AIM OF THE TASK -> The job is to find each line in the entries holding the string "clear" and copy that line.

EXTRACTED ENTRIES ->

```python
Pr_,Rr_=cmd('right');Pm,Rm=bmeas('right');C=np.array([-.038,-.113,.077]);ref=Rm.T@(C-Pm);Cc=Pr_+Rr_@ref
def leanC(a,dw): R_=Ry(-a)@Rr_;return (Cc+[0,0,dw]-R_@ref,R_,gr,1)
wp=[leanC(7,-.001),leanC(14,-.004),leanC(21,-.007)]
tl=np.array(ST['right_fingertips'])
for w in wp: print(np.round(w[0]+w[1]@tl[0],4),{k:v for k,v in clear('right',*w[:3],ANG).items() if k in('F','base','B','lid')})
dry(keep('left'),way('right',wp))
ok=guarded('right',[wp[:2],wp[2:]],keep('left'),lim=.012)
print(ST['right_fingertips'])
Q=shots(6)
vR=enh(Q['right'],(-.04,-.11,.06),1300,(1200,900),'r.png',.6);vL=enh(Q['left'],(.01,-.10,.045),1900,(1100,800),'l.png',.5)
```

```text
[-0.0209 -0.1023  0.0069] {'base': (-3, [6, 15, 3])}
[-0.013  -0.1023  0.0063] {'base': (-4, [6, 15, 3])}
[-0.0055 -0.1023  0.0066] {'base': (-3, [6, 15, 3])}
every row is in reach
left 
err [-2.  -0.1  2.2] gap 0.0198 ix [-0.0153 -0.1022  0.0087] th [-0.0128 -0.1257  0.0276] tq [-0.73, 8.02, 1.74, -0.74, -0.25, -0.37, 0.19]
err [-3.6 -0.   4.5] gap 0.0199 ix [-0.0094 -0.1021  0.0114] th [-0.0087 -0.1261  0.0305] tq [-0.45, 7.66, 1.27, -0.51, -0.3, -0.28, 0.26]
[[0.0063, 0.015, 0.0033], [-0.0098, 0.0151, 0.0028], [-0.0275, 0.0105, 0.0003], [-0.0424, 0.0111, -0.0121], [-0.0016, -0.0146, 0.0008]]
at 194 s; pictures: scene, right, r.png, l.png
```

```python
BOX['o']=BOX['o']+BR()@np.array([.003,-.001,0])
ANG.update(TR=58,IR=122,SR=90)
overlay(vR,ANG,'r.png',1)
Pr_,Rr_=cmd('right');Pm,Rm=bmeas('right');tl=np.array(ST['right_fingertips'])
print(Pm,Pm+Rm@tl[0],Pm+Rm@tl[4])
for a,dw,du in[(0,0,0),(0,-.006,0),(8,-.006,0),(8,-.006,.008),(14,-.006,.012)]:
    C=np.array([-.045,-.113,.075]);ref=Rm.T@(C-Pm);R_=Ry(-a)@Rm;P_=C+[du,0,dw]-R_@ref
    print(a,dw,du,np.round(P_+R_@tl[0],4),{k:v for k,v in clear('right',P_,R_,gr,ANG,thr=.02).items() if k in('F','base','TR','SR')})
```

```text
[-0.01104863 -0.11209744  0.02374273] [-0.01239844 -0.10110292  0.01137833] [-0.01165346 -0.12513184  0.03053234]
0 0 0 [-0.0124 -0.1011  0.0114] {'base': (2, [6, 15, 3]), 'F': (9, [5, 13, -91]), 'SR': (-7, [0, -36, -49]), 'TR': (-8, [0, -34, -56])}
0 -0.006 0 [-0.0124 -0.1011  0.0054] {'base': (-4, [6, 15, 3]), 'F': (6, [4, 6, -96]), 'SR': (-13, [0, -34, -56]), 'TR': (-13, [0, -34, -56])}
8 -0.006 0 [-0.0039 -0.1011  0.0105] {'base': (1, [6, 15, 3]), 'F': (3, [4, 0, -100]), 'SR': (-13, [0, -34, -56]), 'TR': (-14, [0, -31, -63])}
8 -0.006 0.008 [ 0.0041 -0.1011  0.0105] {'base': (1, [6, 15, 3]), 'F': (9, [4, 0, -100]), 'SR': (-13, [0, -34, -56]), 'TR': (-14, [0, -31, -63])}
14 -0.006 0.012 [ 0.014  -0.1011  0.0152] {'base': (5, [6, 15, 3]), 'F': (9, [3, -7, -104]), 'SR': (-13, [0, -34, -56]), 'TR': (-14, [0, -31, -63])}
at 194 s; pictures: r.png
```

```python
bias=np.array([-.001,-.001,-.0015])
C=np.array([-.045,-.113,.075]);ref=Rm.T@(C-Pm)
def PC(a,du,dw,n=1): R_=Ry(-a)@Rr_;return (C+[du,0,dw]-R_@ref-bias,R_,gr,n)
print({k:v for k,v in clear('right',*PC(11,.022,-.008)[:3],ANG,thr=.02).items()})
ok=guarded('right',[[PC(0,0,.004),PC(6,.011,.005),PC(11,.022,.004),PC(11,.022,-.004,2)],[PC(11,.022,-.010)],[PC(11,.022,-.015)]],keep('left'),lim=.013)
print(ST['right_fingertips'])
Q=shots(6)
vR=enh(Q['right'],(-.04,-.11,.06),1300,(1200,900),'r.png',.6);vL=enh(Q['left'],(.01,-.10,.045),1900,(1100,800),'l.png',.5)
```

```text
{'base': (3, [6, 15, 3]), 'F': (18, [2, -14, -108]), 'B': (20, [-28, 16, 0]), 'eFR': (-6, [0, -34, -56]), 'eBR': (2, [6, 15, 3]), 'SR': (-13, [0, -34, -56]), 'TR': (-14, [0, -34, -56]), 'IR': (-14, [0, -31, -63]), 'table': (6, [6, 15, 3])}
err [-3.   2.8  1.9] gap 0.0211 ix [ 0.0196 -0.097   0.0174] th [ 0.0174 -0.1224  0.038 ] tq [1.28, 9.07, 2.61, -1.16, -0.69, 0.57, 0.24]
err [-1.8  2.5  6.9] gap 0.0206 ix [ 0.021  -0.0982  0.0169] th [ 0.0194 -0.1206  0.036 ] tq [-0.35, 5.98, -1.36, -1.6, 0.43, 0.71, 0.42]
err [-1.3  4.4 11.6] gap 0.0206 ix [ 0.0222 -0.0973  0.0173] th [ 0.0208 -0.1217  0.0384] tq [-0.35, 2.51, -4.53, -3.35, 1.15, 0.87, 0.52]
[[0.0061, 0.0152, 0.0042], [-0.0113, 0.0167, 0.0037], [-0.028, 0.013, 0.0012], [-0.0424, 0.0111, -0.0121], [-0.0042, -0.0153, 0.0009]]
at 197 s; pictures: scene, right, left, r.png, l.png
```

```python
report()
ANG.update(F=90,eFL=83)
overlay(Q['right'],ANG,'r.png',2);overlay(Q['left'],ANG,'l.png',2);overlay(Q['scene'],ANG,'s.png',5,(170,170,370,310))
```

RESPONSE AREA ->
for w in wp: print(np.round(w[0]+w[1]@tl[0],4),{k:v for k,v in clear('right',*w[:3],ANG).items() if k in('F','base','B','lid')})
    print(a,dw,du,np.round(P_+R_@tl[0],4),{k:v for k,v in clear('right',P_,R_,gr,ANG,thr=.02).items() if k in('F','base','TR','SR')})
print({k:v for k,v in clear('right',*PC(11,.022,-.008)[:3],ANG,thr=.02).items()})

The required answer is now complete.